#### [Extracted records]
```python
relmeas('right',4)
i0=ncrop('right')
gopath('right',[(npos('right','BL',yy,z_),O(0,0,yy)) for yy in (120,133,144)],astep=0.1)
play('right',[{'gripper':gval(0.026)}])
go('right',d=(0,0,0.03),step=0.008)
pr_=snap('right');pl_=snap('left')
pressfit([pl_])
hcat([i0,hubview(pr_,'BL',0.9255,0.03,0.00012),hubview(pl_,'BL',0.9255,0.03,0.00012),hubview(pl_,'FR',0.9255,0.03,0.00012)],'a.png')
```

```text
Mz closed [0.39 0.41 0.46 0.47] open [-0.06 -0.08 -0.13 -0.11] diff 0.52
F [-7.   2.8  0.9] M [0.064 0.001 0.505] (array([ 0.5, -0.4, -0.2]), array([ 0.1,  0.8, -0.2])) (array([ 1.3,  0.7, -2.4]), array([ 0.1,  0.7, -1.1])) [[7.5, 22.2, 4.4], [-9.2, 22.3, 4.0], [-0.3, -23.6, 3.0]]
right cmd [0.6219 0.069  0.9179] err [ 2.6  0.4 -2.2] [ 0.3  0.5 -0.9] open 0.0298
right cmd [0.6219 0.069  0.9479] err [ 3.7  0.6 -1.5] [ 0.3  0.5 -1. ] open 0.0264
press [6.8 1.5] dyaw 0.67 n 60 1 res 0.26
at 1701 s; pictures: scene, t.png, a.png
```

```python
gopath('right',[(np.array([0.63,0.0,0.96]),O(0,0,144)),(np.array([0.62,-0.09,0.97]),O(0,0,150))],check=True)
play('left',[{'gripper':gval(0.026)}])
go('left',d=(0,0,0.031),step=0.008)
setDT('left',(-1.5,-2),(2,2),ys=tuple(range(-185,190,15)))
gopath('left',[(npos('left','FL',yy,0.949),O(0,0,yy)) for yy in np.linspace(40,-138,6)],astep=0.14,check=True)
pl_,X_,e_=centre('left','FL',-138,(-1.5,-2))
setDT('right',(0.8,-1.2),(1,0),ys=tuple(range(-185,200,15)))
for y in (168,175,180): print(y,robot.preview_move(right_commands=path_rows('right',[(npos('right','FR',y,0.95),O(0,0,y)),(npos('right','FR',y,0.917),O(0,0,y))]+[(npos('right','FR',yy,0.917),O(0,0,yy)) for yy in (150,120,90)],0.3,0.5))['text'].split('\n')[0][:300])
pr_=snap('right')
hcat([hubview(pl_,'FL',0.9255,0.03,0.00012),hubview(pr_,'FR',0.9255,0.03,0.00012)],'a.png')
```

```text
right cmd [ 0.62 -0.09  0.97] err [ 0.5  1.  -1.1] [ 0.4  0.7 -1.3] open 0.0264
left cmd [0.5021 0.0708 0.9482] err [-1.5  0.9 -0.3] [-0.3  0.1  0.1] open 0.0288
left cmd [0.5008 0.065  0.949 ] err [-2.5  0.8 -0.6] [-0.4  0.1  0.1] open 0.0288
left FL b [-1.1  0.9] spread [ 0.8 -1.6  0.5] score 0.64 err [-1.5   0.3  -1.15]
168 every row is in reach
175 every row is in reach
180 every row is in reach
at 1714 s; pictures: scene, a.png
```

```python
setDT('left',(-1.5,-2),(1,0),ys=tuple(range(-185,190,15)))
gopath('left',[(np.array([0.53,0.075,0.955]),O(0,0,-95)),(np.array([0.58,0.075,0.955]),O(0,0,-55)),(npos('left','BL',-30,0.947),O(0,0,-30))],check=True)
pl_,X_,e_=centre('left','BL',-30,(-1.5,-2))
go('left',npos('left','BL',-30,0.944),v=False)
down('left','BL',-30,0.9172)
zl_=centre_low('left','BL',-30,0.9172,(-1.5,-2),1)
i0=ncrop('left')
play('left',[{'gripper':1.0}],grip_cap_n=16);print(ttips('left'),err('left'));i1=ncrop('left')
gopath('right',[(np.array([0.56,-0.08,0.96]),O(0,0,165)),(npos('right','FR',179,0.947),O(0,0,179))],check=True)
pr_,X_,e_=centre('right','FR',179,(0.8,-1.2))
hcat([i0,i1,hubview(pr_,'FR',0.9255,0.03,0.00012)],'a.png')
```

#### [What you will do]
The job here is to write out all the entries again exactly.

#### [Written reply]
```python
relmeas('right',4)
i0=ncrop('right')
gopath('right',[(npos('right','BL',yy,z_),O(0,0,yy)) for yy in (120,133,144)],astep=0.1)
play('right',[{'gripper':gval(0.026)}])
go('right',d=(0,0,0.03),step=0.008)
pr_=snap('right');pl_=snap('left')
pressfit([pl_])
hcat([i0,hubview(pr_,'BL',0.9255,0.03,0.00012),hubview(pl_,'BL',0.9255,0.03,0.00012),hubview(pl_,'FR',0.9255,0.03,0.00012)],'a.png')
```

```text
Mz closed [0.39 0.41 0.46 0.47] open [-0.06 -0.08 -0.13 -0.11] diff 0.52
F [-7.   2.8  0.9] M [0.064 0.001 0.505] (array([ 0.5, -0.4, -0.2]), array([ 0.1,  0.8, -0.2])) (array([ 1.3,  0.7, -2.4]), array([ 0.1,  0.7, -1.1])) [[7.5, 22.2, 4.4], [-9.2, 22.3, 4.0], [-0.3, -23.6, 3.0]]
right cmd [0.6219 0.069  0.9179] err [ 2.6  0.4 -2.2] [ 0.3  0.5 -0.9] open 0.0298
right cmd [0.6219 0.069  0.9479] err [ 3.7  0.6 -1.5] [ 0.3  0.5 -1. ] open 0.0264
press [6.8 1.5] dyaw 0.67 n 60 1 res 0.26
at 1701 s; pictures: scene, t.png, a.png
```

```python
gopath('right',[(np.array([0.63,0.0,0.96]),O(0,0,144)),(np.array([0.62,-0.09,0.97]),O(0,0,150))],check=True)
play('left',[{'gripper':gval(0.026)}])
go('left',d=(0,0,0.031),step=0.008)
setDT('left',(-1.5,-2),(2,2),ys=tuple(range(-185,190,15)))
gopath('left',[(npos('left','FL',yy,0.949),O(0,0,yy)) for yy in np.linspace(40,-138,6)],astep=0.14,check=True)
pl_,X_,e_=centre('left','FL',-138,(-1.5,-2))
setDT('right',(0.8,-1.2),(1,0),ys=tuple(range(-185,200,15)))
for y in (168,175,180): print(y,robot.preview_move(right_commands=path_rows('right',[(npos('right','FR',y,0.95),O(0,0,y)),(npos('right','FR',y,0.917),O(0,0,y))]+[(npos('right','FR',yy,0.917),O(0,0,yy)) for yy in (150,120,90)],0.3,0.5))['text'].split('\n')[0][:300])
pr_=snap('right')
hcat([hubview(pl_,'FL',0.9255,0.03,0.00012),hubview(pr_,'FR',0.9255,0.03,0.00012)],'a.png')
```

```text
right cmd [ 0.62 -0.09  0.97] err [ 0.5  1.  -1.1] [ 0.4  0.7 -1.3] open 0.0264
left cmd [0.5021 0.0708 0.9482] err [-1.5  0.9 -0.3] [-0.3  0.1  0.1] open 0.0288
left cmd [0.5008 0.065  0.949 ] err [-2.5  0.8 -0.6] [-0.4  0.1  0.1] open 0.0288
left FL b [-1.1  0.9] spread [ 0.8 -1.6  0.5] score 0.64 err [-1.5   0.3  -1.15]
168 every row is in reach
175 every row is in reach
180 every row is in reach
at 1714 s; pictures: scene, a.png
```

```python
setDT('left',(-1.5,-2),(1,0),ys=tuple(range(-185,190,15)))
gopath('left',[(np.array([0.53,0.075,0.955]),O(0,0,-95)),(np.array([0.58,0.075,0.955]),O(0,0,-55)),(npos('left','BL',-30,0.947),O(0,0,-30))],check=True)
pl_,X_,e_=centre('left','BL',-30,(-1.5,-2))
go('left',npos('left','BL',-30,0.944),v=False)
down('left','BL',-30,0.9172)
zl_=centre_low('left','BL',-30,0.9172,(-1.5,-2),1)
i0=ncrop('left')
play('left',[{'gripper':1.0}],grip_cap_n=16);print(ttips('left'),err('left'));i1=ncrop('left')
gopath('right',[(np.array([0.56,-0.08,0.96]),O(0,0,165)),(npos('right','FR',179,0.947),O(0,0,179))],check=True)
pr_,X_,e_=centre('right','FR',179,(0.8,-1.2))
hcat([i0,i1,hubview(pr_,'FR',0.9255,0.03,0.00012)],'a.png')
```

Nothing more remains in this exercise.